Venerated Chef Bob Kinkead Leaves Behind D.C. Legacy

Bob Kinkead, a chef best known for his restaurants in the Washington, D.C. area, has died. The force behind mid-Atlantic institutions like Kinkead’s and 21 Federal, Kinkead inspired a generation of chefs, many of whom passed through his kitchens.

After getting his start in Nantucket, Massachusetts, Kinkead came to D.C. in the late '80s, where he began to make his name with 21 Federal. In 1993, he was named "Best Mid-Atlantic Chef" by the James Beard Foundation for Kinkead's.

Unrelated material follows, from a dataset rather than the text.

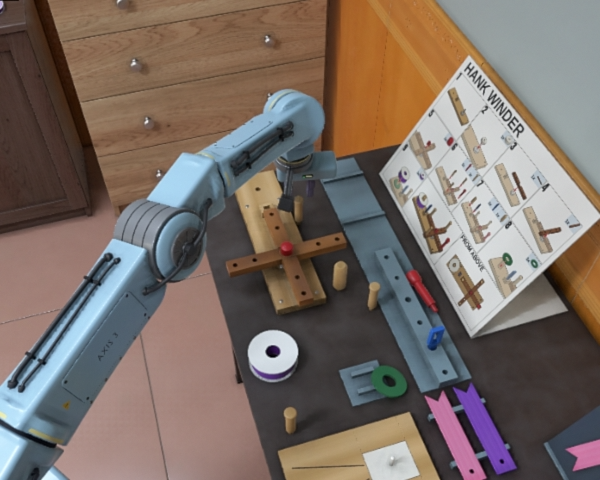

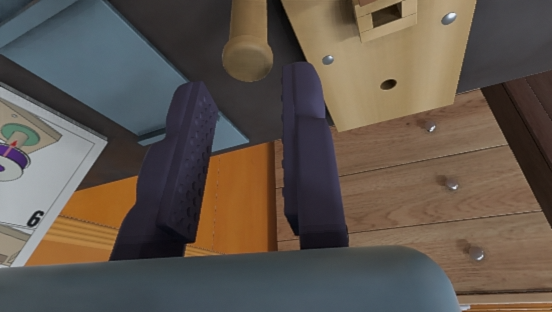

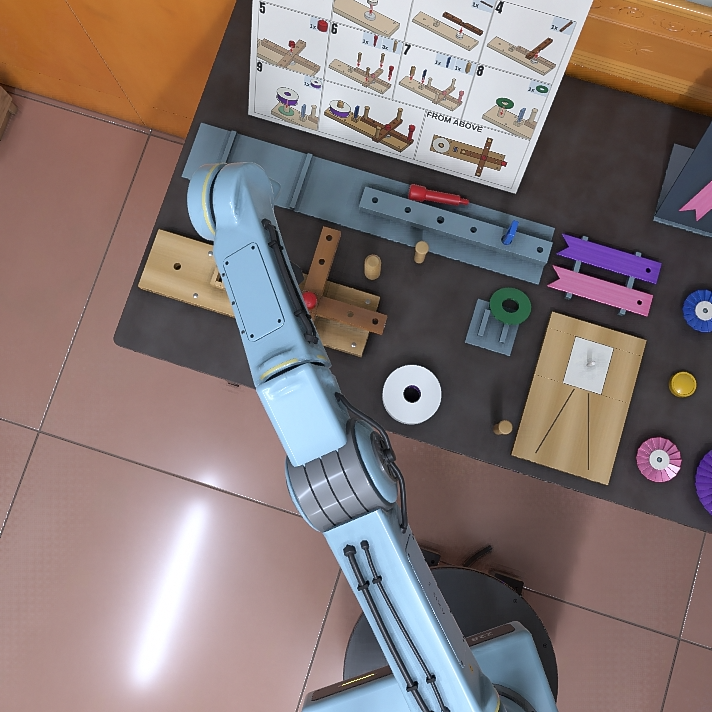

Chef Chris Newsome, a friend who worked with the late chef at Kinkead's for eight years in the early 2000s, tells Food & Wine, "Bob had the whole package. He taught young men and women about passing the torch."

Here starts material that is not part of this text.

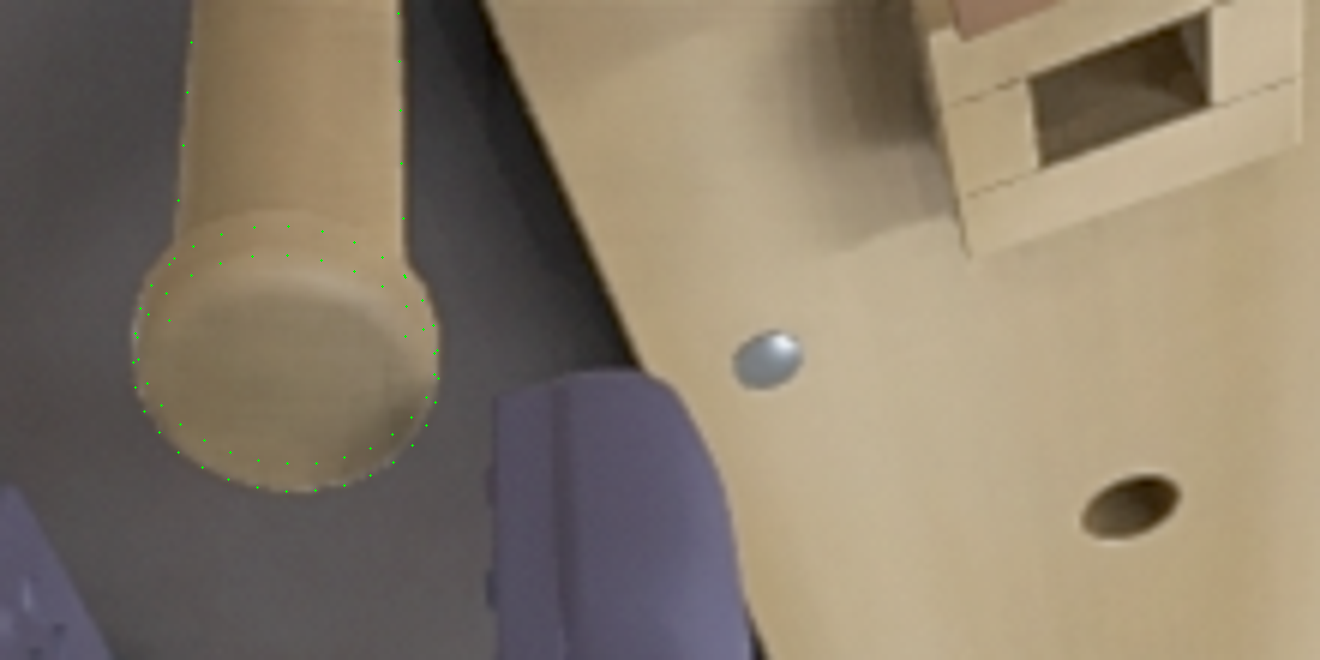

"There are several chefs like Bob that are kind of the underbelly, the foundation of where we are," said Newsome, who now helms the kitchen at Ollie Irene in Alabama. "There are some guys get a lot of press, and there are some guys who have maybe faded into the fold. There aren't many chef like him anymore who are really all about building good human beings and trying to teach something really serious about technique and ingredients and how you treat one another. Bob was one of those guys."

In 2000, then-Food & Wine editor Pete Wells wrote a story on the most noteworthy restaurants in 16 North American cities, with Kinkead's earning "Best Restaurant in Washington, D.C."

"Kinkead's may be the best restaurant in the nation's capital, yet it still has a small-town feel," Wells wrote. "Recently the menu has been hawking raffle tickets to help the sous-chef get to France for a culinary competition. Chef Bob Kinkead listens to the local community, too. He changes the menu daily, but by popular demand he has never dropped the pumpkin seed-crusted salmon with crab, shrimp and chiles."

Perhaps more striking than the quality of the food at Kinkead's—which many credit for ushering in an era of more internationally-minded New American cooking—is the quality of chefs who passed through his kitchens. Many saw the chef as the driving force behind the explosion of the D.C. food scene. In 2016, the Washingtonian published a story detailing the family tree of prominent D.C. chefs whose careers Kinkead helped shape, including Ris Lacoste, Tracy O'Grady, Brandon L'Etoile, and many more.

On Sunday, December 15, Lacoste announced that the chef had died that morning. At the time this article was published, there has been no statement on the cause of death.

Many D.C.-area chefs and restaurants took to social media to share their condolences and memories. Marcel's + Beck tweeted, "He was a kind and generous chef and one of the original Old Guard who helped shape the DC dining scene."